Were it not for delays and rejection you would be reading an inferior book. Each rejection by a publisher has been a gift from God, providing me with months and even years in which to refine the manuscript.

No matter what the vocation, with every delay comes a Satanic invitation to ease off, and a divine invitation to tighten your schedule, polish your talents, hone your Bible skills, extend your faith, broaden your experience, stretch your prayers, prime your body, purge your thoughts, gird your character, and home in to the heartbeat of God. Accept heaven’s invitation and you will enter ministry so qualified that the result will be beyond anything you could otherwise have touched.

      You’re forever doing nothing,
      A useless pebble on the beach.
      They pass you by without a thought;
      A useless pebble on the beach.
      You’re cold, common and lifeless;
      A useless pebble on the beach.

      God looks down and sees you there;
      A precious egg within his nest.
      Nurtured, warmed, protected;
      A precious egg within his nest.
      Divine life stirs inside
      That precious egg within God’s nest.

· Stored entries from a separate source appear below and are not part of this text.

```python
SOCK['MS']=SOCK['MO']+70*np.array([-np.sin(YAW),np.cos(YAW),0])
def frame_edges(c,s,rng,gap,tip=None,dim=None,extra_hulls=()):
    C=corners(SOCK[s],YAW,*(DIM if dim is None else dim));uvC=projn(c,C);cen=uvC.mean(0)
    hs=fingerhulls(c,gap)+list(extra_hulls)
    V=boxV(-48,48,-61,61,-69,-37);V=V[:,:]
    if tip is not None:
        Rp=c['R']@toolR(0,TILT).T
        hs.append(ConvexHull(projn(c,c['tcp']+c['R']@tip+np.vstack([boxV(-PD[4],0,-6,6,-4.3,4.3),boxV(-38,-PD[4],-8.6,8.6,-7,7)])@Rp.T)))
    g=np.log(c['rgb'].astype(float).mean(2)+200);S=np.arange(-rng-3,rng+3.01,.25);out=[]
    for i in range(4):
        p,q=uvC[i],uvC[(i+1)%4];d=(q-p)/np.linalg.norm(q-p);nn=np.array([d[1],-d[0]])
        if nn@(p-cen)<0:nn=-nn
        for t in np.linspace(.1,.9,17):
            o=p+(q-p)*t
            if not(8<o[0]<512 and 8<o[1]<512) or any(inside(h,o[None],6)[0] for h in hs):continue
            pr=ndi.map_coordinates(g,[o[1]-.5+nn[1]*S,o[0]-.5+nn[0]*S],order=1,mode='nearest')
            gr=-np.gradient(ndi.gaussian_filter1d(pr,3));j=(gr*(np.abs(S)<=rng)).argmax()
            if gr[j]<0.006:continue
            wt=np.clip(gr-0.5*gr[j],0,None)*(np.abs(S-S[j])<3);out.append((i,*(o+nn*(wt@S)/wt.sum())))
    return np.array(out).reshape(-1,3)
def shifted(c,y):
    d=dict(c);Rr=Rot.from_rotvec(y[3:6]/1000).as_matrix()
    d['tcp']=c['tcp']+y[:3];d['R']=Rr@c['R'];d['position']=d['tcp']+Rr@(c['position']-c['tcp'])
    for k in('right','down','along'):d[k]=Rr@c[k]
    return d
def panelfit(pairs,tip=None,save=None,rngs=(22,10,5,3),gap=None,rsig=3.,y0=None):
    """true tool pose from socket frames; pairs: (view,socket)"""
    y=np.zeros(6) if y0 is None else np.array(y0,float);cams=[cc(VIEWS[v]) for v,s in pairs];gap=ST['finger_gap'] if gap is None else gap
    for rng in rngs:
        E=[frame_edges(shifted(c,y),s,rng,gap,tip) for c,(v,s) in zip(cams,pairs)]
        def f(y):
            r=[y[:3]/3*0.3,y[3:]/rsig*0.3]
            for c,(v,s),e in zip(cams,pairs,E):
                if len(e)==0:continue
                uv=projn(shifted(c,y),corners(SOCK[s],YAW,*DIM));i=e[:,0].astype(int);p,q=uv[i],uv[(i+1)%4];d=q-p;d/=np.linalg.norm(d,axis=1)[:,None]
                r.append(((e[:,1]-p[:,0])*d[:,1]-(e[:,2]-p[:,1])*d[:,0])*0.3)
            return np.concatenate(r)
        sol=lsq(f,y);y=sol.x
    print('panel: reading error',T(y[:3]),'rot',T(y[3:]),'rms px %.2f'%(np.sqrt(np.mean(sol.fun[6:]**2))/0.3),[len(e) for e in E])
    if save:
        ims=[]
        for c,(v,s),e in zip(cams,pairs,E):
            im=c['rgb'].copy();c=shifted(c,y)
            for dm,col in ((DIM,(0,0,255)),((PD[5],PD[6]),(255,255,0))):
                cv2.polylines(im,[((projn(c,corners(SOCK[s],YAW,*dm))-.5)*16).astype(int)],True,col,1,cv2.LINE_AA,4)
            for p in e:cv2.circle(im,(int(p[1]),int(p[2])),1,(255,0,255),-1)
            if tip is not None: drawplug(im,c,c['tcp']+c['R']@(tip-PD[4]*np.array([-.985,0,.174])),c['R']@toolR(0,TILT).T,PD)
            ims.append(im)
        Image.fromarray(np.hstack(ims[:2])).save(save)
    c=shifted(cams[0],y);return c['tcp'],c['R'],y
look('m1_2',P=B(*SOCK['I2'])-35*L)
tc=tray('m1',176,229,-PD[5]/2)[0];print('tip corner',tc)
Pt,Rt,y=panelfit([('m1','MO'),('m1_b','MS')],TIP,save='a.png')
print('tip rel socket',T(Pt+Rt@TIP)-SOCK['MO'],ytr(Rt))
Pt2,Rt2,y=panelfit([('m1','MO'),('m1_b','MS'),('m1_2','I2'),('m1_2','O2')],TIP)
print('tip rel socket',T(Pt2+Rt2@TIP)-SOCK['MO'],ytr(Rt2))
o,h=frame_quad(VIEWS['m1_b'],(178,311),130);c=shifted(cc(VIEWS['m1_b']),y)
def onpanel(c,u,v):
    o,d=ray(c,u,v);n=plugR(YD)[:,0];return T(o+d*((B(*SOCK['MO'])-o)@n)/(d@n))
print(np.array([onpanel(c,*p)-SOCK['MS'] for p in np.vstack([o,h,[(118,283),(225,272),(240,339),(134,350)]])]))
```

      From stony shell bursts forth
      A tiny chick, so strong and free.
      People gather and stare amazed:
      A lovely bird, so strong and free!
      Wings are stretched and upward soars
      That mighty bird, so strong and free.

      ‘What grace, what power!’ they gasp in awe,
      ‘Who’d have known in a stone
      Slept a life so rare, so full of beauty!’

Christians have got it made! Talk about having a friend in high places! It is impossible to conceive of a more binding or intimate union than the one joining you to the Ruler of the universe. With the omnipotent Lord of glory in control, those annoying, embarrassing, perplexing delays can do nothing but become things of beauty, bearing all the marks of divine perfection.